Makanya dia mengapresiasi kerja pemerintah dalam menekan laju penularan virus Covid-19. Menurut dia,  data BNPB, perkembangan pasien sembuh per 7 Juni 2021 mencapai 1.711.565 orang dengan persentase di angka 91,9%. 

Angka kesembuhan kumulatif ini, kata dia, cukup menggembirakan. Alasannya,  pasien sembuh harian terus bertambah  sebanyak 5.594 orang.  

“Upaya berkesinambungan yang dilakukan pemerintah menangani Covid-19 dan pemulihan ekonomi nasional (PEN) perlu didukung semua lapisan stakeholder dan masyarakat,” jelas dia. 

Saat ini, menurut  dia   dengan pemberlakuan pembatasan kegiatan masyarakat (PPKM) masuk pada klaster keluarga. “BPKN-RI menilai PPKM mikro itu merupakan strategi tepat. Yan disamping menerapkan  3M (memakai masker, mencuci tangan, dan menjaga jarak) dan melakukan 3T (testing, tracing, dan treatment).

Meski demikian, Rizal menegaskan agar semua pihak peduli. Sehingga  laju postif perkembangan penanggulangan covid-19 tidak sampai terlena. 

Itu mengingat, kasus yang meninggal juga meningkat menjadi 51.803.  Sedangkan  kasus positif harian mencapai 6.993.

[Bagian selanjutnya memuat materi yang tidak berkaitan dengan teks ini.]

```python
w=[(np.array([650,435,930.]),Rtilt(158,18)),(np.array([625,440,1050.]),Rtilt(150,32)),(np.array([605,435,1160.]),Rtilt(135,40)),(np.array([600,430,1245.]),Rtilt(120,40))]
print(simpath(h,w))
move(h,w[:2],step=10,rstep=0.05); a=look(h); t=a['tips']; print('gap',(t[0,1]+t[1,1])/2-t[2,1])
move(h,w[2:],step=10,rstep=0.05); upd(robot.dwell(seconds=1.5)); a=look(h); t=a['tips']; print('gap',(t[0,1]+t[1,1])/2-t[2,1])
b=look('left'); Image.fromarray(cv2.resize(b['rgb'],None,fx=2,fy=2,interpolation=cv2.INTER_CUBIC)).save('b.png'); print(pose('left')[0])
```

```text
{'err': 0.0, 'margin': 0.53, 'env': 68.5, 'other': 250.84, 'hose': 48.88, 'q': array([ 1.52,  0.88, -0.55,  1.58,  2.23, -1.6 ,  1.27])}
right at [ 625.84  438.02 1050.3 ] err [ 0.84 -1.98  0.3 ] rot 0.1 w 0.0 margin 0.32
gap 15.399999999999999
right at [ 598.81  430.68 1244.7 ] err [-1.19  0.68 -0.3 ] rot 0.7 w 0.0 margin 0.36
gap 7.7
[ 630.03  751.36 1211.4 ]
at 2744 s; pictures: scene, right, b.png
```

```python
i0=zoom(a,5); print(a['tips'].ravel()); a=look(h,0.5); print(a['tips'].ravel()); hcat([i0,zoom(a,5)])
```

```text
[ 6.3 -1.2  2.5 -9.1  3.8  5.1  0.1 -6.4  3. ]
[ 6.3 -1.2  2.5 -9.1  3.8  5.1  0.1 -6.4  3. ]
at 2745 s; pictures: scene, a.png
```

“Untuk mengantisipasi pasien Covid-19 membludak, pusat dan daerah harus memiliki strategi preventif. Ya seperti menyiapkan lokasi karantina alternatif cadangan bagi pasien terpapar Covid-19,” harapnya.

Ketua Komisi Komunikasi dan Edukasi Johan Effendi mengusulkan, fasilitas umum  yang ada di lingkungan masyarakat dapat digunakan. Itu, kat dia,  sebagai tempat isolasi darurat pasien Covid-19. 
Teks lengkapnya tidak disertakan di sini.